Pero claro, la muerte no se queda de brazos cruzados. No quiere dejarse birlar tantos seguidores y rápidamente buscó un antídoto.
Para cada don hay un antídoto.
Para cada mandato, para cada envío, para cada compromiso, hay un antídoto infalible.
Envidia, odio, egoísmo, por ejemplo, son una combinación casi perfecta para disolver esa Iglesia que Cristo funda en Pentecostés. Podría nombrar más, claro; podría hablar de poder, de celos, de vanagloria, qué se yo, muchos más, pero los tres primeros son casi fundacionales. Son los tres perros rabiosos que nos vienen persiguiendo desde Caín y Abel y que todavía tienen aliento y tienen carne para comer en su camino de furia.
Pentecostés se disuelve si no nos damos cuenta de esto.
Las comunidades se disuelven, las familias se disuelven, se disuelven las parroquias y también, lentamente, se disuelve la Iglesia en la que Jesús nos enseño a entregar la vida en la confianza de que no está dicha la última palabra.
Lo del Espíritu Santo parece un hechizo, si no le permito transformar toda mi vida. Los sacramentos, un recuerdo, una historia, una conmemoración.
Jesús nos invita al misterio de la Trinidad para que sintamos y vivamos una presencia que no puede ser silenciada ni ocultada.
Pentecostés debería ser la fiesta del principio del fin. El hito, a partir del cual, el mundo comienza a cambiar y divinizarse. El día en el cual se acaban las excusas, se derrumban los “no puedo” y crecen con fuerza irrefrenable los sí.
En la Ascensión, no nos deja solos. Paradójico para nosotros. Juntos, todos juntos, nos quedamos mirando para arriba. ¡Juntos!.
En Pentecostés, reparte a todos y a cada uno los dones para que jamás estemos solos. Para que nunca más nadie se sienta que en el mundo está solo. Sin embargo, el antídoto muchas veces funciona y funciona bien: nos guardamos los dones, nos instalamos y evitamos el desafío del envío; nos negamos a sanar y tocar a los enfermos; separamos a los “malos”. Corremos a los leprosos. Lapidamos a los pecadores. Vamos y venimos haciendo de cuenta que vamos, pero en realidad, venimos.

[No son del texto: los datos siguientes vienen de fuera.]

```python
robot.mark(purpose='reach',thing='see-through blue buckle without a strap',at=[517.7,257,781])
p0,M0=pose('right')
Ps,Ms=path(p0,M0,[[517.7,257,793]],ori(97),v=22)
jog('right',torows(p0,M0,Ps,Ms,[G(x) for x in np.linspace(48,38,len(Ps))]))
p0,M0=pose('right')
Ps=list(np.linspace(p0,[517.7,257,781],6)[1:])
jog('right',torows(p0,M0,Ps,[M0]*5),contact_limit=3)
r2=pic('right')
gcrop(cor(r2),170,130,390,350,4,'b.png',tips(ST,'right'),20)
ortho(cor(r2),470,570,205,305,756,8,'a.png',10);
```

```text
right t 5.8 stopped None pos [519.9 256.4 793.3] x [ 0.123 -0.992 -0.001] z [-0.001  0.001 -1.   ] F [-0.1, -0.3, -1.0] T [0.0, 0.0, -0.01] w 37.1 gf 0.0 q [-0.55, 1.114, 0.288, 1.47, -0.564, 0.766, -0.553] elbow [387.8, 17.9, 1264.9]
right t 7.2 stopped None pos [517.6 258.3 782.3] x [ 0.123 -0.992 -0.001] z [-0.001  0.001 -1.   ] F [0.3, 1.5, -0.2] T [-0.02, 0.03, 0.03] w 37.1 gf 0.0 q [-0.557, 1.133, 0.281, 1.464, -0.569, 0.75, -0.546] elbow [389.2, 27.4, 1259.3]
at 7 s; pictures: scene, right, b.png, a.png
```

Proclamamos sólo en los ambientes en los que no nos van a gritar “borrachos”, y también allí tenemos cuidado de que no nos tomen por locos.
Pescamos en la pecera en vez de arriesgarnos mar adentro.
Locura de amor es lo que falta.
¡Si verdaderamente nos diéramos cuenta de lo que nos pide Jesús!
¡Si tomáramos conciencia de la tarea que nos comparte Dios en Pentecostés!
¡Si nos dejáramos llevar por el Espíritu y saliéramos al mundo a gritar la Noticia!...Qué distinto sería todo. ¡Qué distinto puede ser todo!
Si yo, inspirado por el Espíritu, mañana hablara de Dios en mi vida, en mis actos, en todos mis mundos y en todas las lenguas que hablo, ¡cuánta gente escucharía esperanza!.
Si mis manos no se frenaran antes de tocar a quién necesita ser tocado, ni dejaran de dar lo que debe ser dado, ¡qué cambio se produciría!. Imagínense: manejar como Dios manda, trabajar como Dios manda, administrar bienes como Dios manda, ser jefe como Dios manda, ser esposos, hijos, padres, como Dios manda. Ser Iglesia como Dios manda y abrir las puertas, también como Dios manda. Locura de amor. Locura de Pentecostés. El cielo en la tierra. Anticipo del Reino presente.
Pidamos en Pentecostés la fuerza para vencer la tentación de los antídotos. Dejémonos contagiar por el Espíritu y salgamos a contagiar al mundo.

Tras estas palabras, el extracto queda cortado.